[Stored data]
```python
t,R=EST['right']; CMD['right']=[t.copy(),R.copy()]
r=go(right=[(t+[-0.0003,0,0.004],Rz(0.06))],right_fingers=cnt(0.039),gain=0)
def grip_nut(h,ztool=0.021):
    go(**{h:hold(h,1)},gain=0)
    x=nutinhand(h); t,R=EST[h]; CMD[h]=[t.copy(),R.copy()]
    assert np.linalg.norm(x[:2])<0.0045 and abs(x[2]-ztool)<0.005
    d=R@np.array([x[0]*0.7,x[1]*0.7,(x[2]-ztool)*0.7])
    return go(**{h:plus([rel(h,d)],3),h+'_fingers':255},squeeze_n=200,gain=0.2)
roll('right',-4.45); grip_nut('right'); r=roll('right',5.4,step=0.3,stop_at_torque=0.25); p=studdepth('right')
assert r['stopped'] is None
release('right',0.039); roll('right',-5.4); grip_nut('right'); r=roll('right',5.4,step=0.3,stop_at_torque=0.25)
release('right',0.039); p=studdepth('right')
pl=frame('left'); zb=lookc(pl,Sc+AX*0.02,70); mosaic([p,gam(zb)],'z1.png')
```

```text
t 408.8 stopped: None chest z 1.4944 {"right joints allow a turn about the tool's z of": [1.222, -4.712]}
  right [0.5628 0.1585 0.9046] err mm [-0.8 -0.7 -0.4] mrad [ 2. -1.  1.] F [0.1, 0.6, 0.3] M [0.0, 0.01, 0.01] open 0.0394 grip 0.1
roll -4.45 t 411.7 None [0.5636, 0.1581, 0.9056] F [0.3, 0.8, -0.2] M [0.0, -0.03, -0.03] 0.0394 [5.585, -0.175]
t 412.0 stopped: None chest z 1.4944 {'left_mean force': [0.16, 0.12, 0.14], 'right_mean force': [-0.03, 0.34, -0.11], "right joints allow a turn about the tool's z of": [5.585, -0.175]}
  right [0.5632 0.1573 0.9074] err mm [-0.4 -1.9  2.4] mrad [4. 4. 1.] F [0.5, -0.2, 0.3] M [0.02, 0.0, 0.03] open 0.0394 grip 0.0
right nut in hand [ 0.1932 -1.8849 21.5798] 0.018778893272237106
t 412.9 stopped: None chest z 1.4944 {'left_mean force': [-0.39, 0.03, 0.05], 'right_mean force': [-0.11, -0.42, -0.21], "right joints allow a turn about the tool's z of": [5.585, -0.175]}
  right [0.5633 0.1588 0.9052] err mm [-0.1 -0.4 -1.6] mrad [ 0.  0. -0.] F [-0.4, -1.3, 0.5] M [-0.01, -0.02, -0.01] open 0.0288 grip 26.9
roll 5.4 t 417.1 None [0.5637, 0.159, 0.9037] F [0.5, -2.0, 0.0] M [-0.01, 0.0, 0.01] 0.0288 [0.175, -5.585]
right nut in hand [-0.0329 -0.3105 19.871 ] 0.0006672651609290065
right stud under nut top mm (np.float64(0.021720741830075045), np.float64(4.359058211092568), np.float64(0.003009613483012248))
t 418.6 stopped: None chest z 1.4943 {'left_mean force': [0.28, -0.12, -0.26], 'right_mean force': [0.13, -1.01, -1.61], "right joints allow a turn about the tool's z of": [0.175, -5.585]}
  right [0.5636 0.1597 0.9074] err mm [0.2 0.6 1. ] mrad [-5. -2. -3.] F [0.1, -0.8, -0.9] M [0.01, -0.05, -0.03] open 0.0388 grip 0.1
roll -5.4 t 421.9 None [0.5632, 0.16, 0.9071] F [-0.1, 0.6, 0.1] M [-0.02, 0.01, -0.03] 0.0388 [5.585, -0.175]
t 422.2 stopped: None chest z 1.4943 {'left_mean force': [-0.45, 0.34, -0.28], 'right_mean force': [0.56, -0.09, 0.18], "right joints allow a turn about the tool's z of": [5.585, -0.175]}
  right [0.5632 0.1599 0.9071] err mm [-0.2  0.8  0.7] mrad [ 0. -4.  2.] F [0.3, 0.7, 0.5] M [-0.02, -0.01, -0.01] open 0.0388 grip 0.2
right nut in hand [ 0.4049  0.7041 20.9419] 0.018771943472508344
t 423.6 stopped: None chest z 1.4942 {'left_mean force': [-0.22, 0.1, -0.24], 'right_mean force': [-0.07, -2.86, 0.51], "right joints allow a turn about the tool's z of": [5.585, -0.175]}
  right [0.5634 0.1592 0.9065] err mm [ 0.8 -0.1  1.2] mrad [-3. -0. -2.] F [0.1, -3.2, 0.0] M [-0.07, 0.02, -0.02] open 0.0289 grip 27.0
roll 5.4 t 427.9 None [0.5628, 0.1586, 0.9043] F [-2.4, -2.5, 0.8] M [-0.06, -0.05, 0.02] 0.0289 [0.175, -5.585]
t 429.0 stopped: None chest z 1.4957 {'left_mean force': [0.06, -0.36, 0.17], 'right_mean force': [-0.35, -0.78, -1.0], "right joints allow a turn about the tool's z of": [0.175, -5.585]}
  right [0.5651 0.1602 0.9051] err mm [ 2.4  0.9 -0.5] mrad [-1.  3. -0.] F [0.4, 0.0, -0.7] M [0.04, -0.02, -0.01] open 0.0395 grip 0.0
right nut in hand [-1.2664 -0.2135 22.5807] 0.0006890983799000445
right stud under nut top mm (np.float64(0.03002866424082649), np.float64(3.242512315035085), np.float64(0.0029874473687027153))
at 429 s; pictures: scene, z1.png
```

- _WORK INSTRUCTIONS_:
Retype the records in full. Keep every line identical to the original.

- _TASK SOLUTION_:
```python
t,R=EST['right']; CMD['right']=[t.copy(),R.copy()]
r=go(right=[(t+[-0.0003,0,0.004],Rz(0.06))],right_fingers=cnt(0.039),gain=0)
def grip_nut(h,ztool=0.021):
    go(**{h:hold(h,1)},gain=0)
    x=nutinhand(h); t,R=EST[h]; CMD[h]=[t.copy(),R.copy()]
    assert np.linalg.norm(x[:2])<0.0045 and abs(x[2]-ztool)<0.005
    d=R@np.array([x[0]*0.7,x[1]*0.7,(x[2]-ztool)*0.7])
    return go(**{h:plus([rel(h,d)],3),h+'_fingers':255},squeeze_n=200,gain=0.2)
roll('right',-4.45); grip_nut('right'); r=roll('right',5.4,step=0.3,stop_at_torque=0.25); p=studdepth('right')
assert r['stopped'] is None
release('right',0.039); roll('right',-5.4); grip_nut('right'); r=roll('right',5.4,step=0.3,stop_at_torque=0.25)
release('right',0.039); p=studdepth('right')
pl=frame('left'); zb=lookc(pl,Sc+AX*0.02,70); mosaic([p,gam(zb)],'z1.png')
```

```text
t 408.8 stopped: None chest z 1.4944 {"right joints allow a turn about the tool's z of": [1.222, -4.712]}
  right [0.5628 0.1585 0.9046] err mm [-0.8 -0.7 -0.4] mrad [ 2. -1.  1.] F [0.1, 0.6, 0.3] M [0.0, 0.01, 0.01] open 0.0394 grip 0.1
roll -4.45 t 411.7 None [0.5636, 0.1581, 0.9056] F [0.3, 0.8, -0.2] M [0.0, -0.03, -0.03] 0.0394 [5.585, -0.175]
t 412.0 stopped: None chest z 1.4944 {'left_mean force': [0.16, 0.12, 0.14], 'right_mean force': [-0.03, 0.34, -0.11], "right joints allow a turn about the tool's z of": [5.585, -0.175]}
  right [0.5632 0.1573 0.9074] err mm [-0.4 -1.9  2.4] mrad [4. 4. 1.] F [0.5, -0.2, 0.3] M [0.02, 0.0, 0.03] open 0.0394 grip 0.0
right nut in hand [ 0.1932 -1.8849 21.5798] 0.018778893272237106
t 412.9 stopped: None chest z 1.4944 {'left_mean force': [-0.39, 0.03, 0.05], 'right_mean force': [-0.11, -0.42, -0.21], "right joints allow a turn about the tool's z of": [5.585, -0.175]}
  right [0.5633 0.1588 0.9052] err mm [-0.1 -0.4 -1.6] mrad [ 0.  0. -0.] F [-0.4, -1.3, 0.5] M [-0.01, -0.02, -0.01] open 0.0288 grip 26.9
roll 5.4 t 417.1 None [0.5637, 0.159, 0.9037] F [0.5, -2.0, 0.0] M [-0.01, 0.0, 0.01] 0.0288 [0.175, -5.585]
right nut in hand [-0.0329 -0.3105 19.871 ] 0.0006672651609290065
right stud under nut top mm (np.float64(0.021720741830075045), np.float64(4.359058211092568), np.float64(0.003009613483012248))
t 418.6 stopped: None chest z 1.4943 {'left_mean force': [0.28, -0.12, -0.26], 'right_mean force': [0.13, -1.01, -1.61], "right joints allow a turn about the tool's z of": [0.175, -5.585]}
  right [0.5636 0.1597 0.9074] err mm [0.2 0.6 1. ] mrad [-5. -2. -3.] F [0.1, -0.8, -0.9] M [0.01, -0.05, -0.03] open 0.0388 grip 0.1
roll -5.4 t 421.9 None [0.5632, 0.16, 0.9071] F [-0.1, 0.6, 0.1] M [-0.02, 0.01, -0.03] 0.0388 [5.585, -0.175]
t 422.2 stopped: None chest z 1.4943 {'left_mean force': [-0.45, 0.34, -0.28], 'right_mean force': [0.56, -0.09, 0.18], "right joints allow a turn about the tool's z of": [5.585, -0.175]}
  right [0.5632 0.1599 0.9071] err mm [-0.2  0.8  0.7] mrad [ 0. -4.  2.] F [0.3, 0.7, 0.5] M [-0.02, -0.01, -0.01] open 0.0388 grip 0.2
right nut in hand [ 0.4049  0.7041 20.9419] 0.018771943472508344
t 423.6 stopped: None chest z 1.4942 {'left_mean force': [-0.22, 0.1, -0.24], 'right_mean force': [-0.07, -2.86, 0.51], "right joints allow a turn about the tool's z of": [5.585, -0.175]}
  right [0.5634 0.1592 0.9065] err mm [ 0.8 -0.1  1.2] mrad [-3. -0. -2.] F [0.1, -3.2, 0.0] M [-0.07, 0.02, -0.02] open 0.0289 grip 27.0
roll 5.4 t 427.9 None [0.5628, 0.1586, 0.9043] F [-2.4, -2.5, 0.8] M [-0.06, -0.05, 0.02] 0.0289 [0.175, -5.585]
t 429.0 stopped: None chest z 1.4957 {'left_mean force': [0.06, -0.36, 0.17], 'right_mean force': [-0.35, -0.78, -1.0], "right joints allow a turn about the tool's z of": [0.175, -5.585]}
  right [0.5651 0.1602 0.9051] err mm [ 2.4  0.9 -0.5] mrad [-1.  3. -0.] F [0.4, 0.0, -0.7] M [0.04, -0.02, -0.01] open 0.0395 grip 0.0
right nut in hand [-1.2664 -0.2135 22.5807] 0.0006890983799000445
right stud under nut top mm (np.float64(0.03002866424082649), np.float64(3.242512315035085), np.float64(0.0029874473687027153))
at 429 s; pictures: scene, z1.png
```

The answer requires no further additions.